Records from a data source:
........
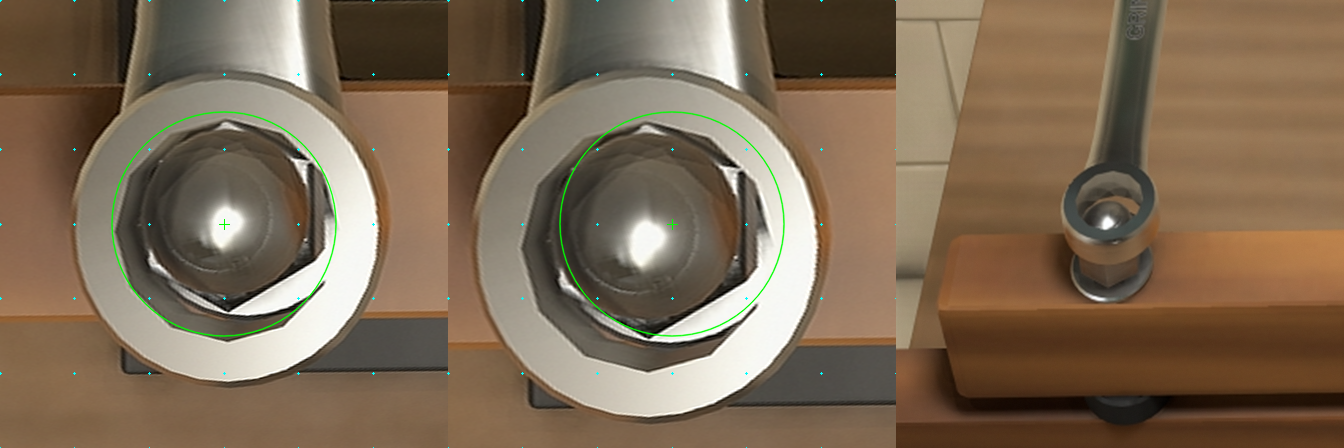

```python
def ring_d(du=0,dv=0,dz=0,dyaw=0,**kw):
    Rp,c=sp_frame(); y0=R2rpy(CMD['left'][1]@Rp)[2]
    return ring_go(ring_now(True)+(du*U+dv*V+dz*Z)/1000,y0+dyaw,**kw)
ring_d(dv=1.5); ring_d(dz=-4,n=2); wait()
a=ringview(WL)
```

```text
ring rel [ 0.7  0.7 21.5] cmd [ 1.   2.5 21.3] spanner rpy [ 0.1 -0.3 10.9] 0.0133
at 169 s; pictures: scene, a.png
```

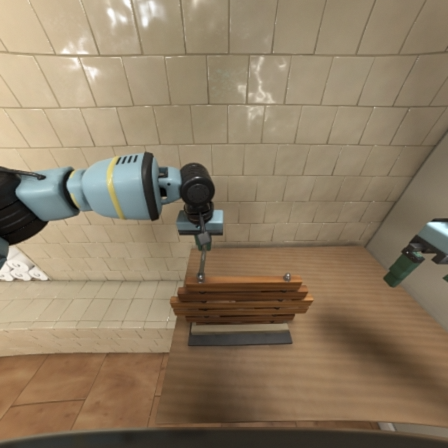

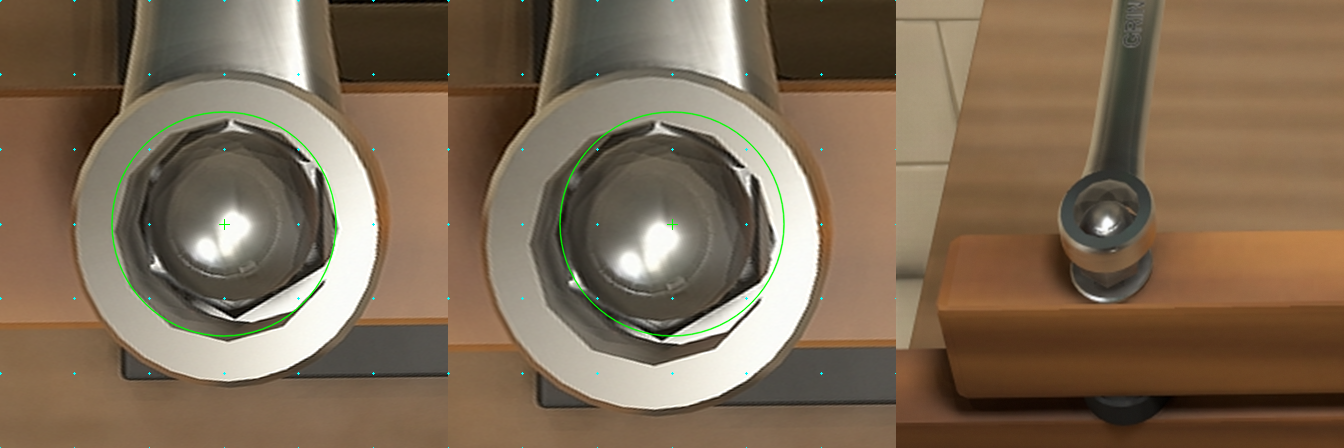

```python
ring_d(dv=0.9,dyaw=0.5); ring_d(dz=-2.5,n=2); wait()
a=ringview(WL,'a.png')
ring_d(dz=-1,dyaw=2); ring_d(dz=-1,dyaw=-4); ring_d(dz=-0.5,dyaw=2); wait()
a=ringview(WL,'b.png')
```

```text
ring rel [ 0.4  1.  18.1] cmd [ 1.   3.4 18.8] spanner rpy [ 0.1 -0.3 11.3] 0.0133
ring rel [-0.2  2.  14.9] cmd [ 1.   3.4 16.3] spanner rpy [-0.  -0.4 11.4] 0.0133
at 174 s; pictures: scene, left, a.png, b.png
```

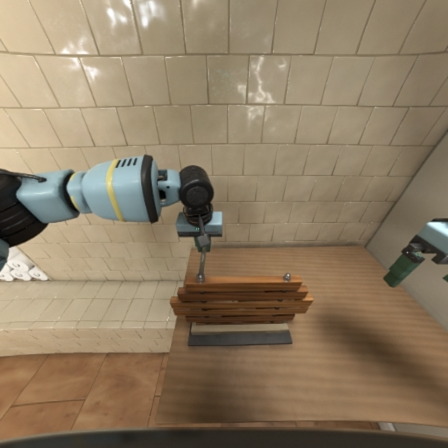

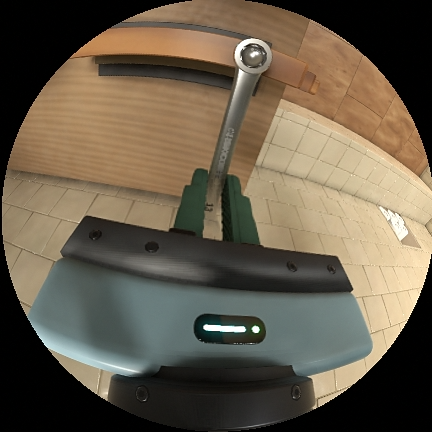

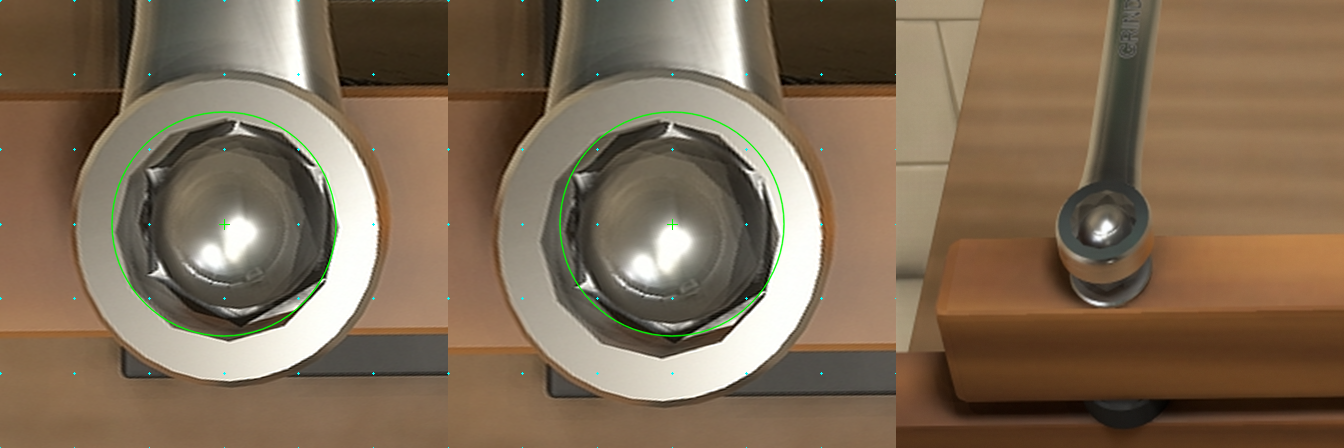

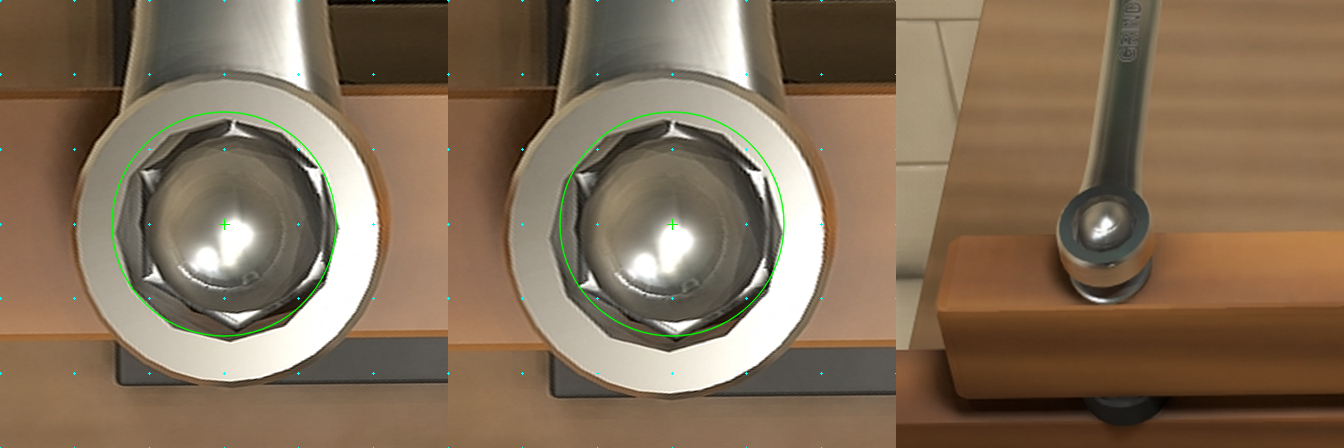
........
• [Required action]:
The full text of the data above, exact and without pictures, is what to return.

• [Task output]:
```python
def ring_d(du=0,dv=0,dz=0,dyaw=0,**kw):
    Rp,c=sp_frame(); y0=R2rpy(CMD['left'][1]@Rp)[2]
    return ring_go(ring_now(True)+(du*U+dv*V+dz*Z)/1000,y0+dyaw,**kw)
ring_d(dv=1.5); ring_d(dz=-4,n=2); wait()
a=ringview(WL)
```

```text
ring rel [ 0.7  0.7 21.5] cmd [ 1.   2.5 21.3] spanner rpy [ 0.1 -0.3 10.9] 0.0133
at 169 s; pictures: scene, a.png
```



```python
ring_d(dv=0.9,dyaw=0.5); ring_d(dz=-2.5,n=2); wait()
a=ringview(WL,'a.png')
ring_d(dz=-1,dyaw=2); ring_d(dz=-1,dyaw=-4); ring_d(dz=-0.5,dyaw=2); wait()
a=ringview(WL,'b.png')
```

```text
ring rel [ 0.4  1.  18.1] cmd [ 1.   3.4 18.8] spanner rpy [ 0.1 -0.3 11.3] 0.0133
ring rel [-0.2  2.  14.9] cmd [ 1.   3.4 16.3] spanner rpy [-0.  -0.4 11.4] 0.0133
at 174 s; pictures: scene, left, a.png, b.png
```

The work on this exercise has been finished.